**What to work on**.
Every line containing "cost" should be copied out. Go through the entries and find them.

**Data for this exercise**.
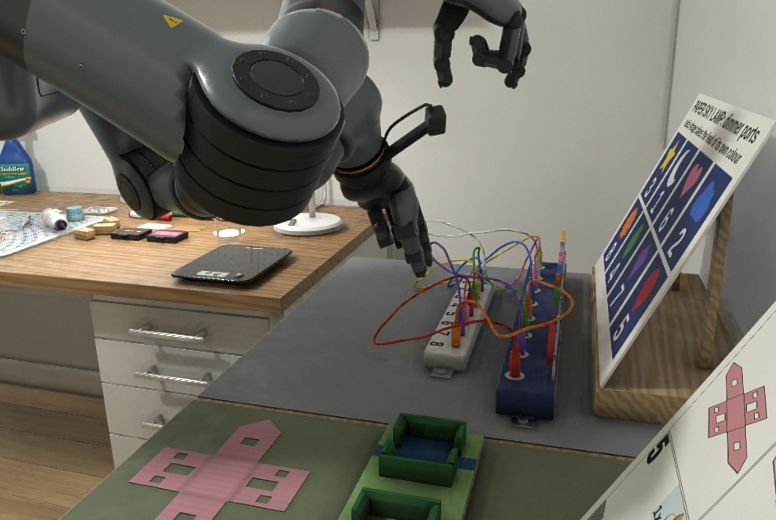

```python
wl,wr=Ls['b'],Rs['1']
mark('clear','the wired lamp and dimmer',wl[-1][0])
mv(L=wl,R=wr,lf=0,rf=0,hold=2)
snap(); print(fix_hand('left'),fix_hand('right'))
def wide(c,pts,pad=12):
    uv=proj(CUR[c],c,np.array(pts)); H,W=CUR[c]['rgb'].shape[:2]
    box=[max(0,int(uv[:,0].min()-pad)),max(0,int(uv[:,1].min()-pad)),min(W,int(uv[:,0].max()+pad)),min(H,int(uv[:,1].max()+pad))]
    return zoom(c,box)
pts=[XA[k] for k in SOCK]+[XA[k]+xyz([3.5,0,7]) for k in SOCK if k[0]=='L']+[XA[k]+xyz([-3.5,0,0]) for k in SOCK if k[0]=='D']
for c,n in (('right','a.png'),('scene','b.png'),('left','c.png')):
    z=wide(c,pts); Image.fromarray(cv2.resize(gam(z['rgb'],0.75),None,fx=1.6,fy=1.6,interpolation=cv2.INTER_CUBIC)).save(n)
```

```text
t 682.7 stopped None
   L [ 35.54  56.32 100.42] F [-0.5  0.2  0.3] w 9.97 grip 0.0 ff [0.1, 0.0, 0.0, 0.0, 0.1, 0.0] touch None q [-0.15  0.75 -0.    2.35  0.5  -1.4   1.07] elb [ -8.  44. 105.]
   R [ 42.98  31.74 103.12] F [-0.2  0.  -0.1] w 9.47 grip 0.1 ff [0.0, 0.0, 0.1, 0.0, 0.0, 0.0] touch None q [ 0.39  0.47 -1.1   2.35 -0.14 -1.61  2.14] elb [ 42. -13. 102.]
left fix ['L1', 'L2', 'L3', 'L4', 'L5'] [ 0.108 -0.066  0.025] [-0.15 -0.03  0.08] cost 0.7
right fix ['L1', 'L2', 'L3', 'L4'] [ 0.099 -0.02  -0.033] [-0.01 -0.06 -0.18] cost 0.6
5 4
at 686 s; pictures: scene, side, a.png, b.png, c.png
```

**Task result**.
left fix ['L1', 'L2', 'L3', 'L4', 'L5'] [ 0.108 -0.066  0.025] [-0.15 -0.03  0.08] cost 0.7
right fix ['L1', 'L2', 'L3', 'L4'] [ 0.099 -0.02  -0.033] [-0.01 -0.06 -0.18] cost 0.6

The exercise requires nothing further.